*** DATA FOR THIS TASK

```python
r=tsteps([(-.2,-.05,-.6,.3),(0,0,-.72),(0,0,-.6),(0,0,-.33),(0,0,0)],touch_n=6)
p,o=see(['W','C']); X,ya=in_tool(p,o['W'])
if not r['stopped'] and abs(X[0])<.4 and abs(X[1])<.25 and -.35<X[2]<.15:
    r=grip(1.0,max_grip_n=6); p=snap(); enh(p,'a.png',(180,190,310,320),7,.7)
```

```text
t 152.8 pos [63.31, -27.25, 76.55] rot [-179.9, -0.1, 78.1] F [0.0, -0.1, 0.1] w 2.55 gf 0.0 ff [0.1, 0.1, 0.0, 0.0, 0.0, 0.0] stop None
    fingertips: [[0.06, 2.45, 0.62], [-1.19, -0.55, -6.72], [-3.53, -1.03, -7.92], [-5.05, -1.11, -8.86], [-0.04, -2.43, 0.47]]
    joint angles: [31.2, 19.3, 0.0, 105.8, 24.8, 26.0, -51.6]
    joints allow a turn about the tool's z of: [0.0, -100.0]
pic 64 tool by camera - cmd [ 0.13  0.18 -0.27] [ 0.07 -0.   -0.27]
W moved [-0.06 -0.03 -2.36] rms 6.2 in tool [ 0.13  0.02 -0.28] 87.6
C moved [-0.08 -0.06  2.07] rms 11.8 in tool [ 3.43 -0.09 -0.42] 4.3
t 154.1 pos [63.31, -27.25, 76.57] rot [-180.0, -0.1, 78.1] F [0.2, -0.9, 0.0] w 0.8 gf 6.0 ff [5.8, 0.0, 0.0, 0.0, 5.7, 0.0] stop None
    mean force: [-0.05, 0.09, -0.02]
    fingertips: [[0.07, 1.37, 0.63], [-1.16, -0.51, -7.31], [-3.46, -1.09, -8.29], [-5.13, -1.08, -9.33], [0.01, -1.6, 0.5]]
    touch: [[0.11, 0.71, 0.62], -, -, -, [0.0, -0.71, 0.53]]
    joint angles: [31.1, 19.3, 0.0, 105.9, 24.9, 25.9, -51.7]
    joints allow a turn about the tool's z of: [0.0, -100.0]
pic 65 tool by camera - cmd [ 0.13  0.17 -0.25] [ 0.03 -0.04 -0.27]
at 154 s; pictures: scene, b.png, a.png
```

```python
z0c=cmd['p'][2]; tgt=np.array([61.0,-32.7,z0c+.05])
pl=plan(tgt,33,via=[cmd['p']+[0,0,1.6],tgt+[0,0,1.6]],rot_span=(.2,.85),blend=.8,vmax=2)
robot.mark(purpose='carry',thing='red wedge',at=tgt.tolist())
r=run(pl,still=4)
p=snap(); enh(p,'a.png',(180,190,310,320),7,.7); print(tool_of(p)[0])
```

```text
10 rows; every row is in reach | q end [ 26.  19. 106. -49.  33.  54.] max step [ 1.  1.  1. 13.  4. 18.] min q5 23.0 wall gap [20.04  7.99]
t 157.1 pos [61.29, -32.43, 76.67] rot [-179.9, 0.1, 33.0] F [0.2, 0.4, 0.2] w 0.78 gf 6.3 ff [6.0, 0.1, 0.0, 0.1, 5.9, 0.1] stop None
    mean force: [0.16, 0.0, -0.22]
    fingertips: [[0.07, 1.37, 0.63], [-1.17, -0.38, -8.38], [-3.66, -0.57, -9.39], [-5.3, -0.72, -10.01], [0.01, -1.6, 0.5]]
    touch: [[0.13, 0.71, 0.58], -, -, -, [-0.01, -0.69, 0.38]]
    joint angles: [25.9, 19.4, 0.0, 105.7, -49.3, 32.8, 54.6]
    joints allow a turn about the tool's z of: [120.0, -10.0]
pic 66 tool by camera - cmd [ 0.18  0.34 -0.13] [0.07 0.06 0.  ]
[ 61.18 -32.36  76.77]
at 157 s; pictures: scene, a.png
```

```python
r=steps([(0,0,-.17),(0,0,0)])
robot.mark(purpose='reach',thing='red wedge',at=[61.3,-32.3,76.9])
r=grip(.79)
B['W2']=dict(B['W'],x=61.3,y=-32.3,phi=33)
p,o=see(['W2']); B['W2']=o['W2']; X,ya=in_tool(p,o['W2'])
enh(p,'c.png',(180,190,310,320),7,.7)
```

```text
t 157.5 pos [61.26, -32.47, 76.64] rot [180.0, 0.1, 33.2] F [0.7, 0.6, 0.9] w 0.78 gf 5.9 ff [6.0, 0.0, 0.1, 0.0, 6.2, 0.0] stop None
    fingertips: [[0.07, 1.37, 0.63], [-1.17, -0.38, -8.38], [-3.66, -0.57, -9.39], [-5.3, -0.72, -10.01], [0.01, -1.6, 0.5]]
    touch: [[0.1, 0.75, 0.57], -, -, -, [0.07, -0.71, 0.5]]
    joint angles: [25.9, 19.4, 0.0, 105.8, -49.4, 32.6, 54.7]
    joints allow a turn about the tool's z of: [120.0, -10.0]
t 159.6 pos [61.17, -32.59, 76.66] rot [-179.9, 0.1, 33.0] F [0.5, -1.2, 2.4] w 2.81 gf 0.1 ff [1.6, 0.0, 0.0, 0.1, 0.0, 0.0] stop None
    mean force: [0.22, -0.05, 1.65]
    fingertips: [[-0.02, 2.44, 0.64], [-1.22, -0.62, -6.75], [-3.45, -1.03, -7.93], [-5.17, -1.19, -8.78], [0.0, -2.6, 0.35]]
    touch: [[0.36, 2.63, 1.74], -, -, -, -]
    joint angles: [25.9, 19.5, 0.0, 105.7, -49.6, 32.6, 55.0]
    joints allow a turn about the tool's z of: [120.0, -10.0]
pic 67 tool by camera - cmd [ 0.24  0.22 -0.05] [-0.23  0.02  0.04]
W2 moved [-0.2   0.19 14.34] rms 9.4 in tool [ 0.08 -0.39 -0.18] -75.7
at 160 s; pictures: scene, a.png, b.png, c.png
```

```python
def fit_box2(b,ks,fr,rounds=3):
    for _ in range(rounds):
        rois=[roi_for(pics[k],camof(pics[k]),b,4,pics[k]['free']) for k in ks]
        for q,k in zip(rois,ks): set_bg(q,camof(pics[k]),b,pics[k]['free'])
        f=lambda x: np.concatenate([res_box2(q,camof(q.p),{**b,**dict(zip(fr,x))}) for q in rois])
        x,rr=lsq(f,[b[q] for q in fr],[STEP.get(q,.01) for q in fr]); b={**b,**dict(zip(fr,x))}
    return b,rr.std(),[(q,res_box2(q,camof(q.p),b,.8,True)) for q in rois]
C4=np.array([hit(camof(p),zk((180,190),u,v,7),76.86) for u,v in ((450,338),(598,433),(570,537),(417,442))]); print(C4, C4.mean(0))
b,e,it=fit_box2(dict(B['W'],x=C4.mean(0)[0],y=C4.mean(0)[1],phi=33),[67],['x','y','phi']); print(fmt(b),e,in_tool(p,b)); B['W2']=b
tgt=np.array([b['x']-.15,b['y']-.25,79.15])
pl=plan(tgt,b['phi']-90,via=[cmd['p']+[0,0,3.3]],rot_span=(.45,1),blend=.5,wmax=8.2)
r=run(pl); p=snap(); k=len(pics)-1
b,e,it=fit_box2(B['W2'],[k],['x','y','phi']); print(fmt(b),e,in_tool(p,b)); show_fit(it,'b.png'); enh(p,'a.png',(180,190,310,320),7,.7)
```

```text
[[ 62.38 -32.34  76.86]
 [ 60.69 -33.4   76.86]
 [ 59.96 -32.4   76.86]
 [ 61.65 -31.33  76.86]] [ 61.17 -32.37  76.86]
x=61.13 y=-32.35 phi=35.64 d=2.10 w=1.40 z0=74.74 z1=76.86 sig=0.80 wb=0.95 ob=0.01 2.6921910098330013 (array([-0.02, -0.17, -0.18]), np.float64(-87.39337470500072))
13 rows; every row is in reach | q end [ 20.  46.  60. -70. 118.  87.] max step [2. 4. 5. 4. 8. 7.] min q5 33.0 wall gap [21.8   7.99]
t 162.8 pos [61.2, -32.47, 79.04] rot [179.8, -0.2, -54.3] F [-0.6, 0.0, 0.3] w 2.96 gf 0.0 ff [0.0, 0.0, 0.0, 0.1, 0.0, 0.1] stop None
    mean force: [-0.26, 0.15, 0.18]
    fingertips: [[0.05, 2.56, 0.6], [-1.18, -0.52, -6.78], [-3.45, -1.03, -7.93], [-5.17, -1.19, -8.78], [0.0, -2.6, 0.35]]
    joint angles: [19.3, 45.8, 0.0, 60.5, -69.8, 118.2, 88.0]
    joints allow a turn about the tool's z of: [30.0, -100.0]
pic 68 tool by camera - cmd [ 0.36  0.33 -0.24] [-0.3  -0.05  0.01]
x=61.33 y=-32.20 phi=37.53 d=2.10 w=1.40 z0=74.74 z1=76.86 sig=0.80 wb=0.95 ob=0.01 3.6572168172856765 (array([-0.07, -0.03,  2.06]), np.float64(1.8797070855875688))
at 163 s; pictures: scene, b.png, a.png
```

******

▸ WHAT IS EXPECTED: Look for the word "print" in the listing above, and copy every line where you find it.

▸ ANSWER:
p=snap(); enh(p,'a.png',(180,190,310,320),7,.7); print(tool_of(p)[0])
C4=np.array([hit(camof(p),zk((180,190),u,v,7),76.86) for u,v in ((450,338),(598,433),(570,537),(417,442))]); print(C4, C4.mean(0))
b,e,it=fit_box2(dict(B['W'],x=C4.mean(0)[0],y=C4.mean(0)[1],phi=33),[67],['x','y','phi']); print(fmt(b),e,in_tool(p,b)); B['W2']=b
b,e,it=fit_box2(B['W2'],[k],['x','y','phi']); print(fmt(b),e,in_tool(p,b)); show_fit(it,'b.png'); enh(p,'a.png',(180,190,310,320),7,.7)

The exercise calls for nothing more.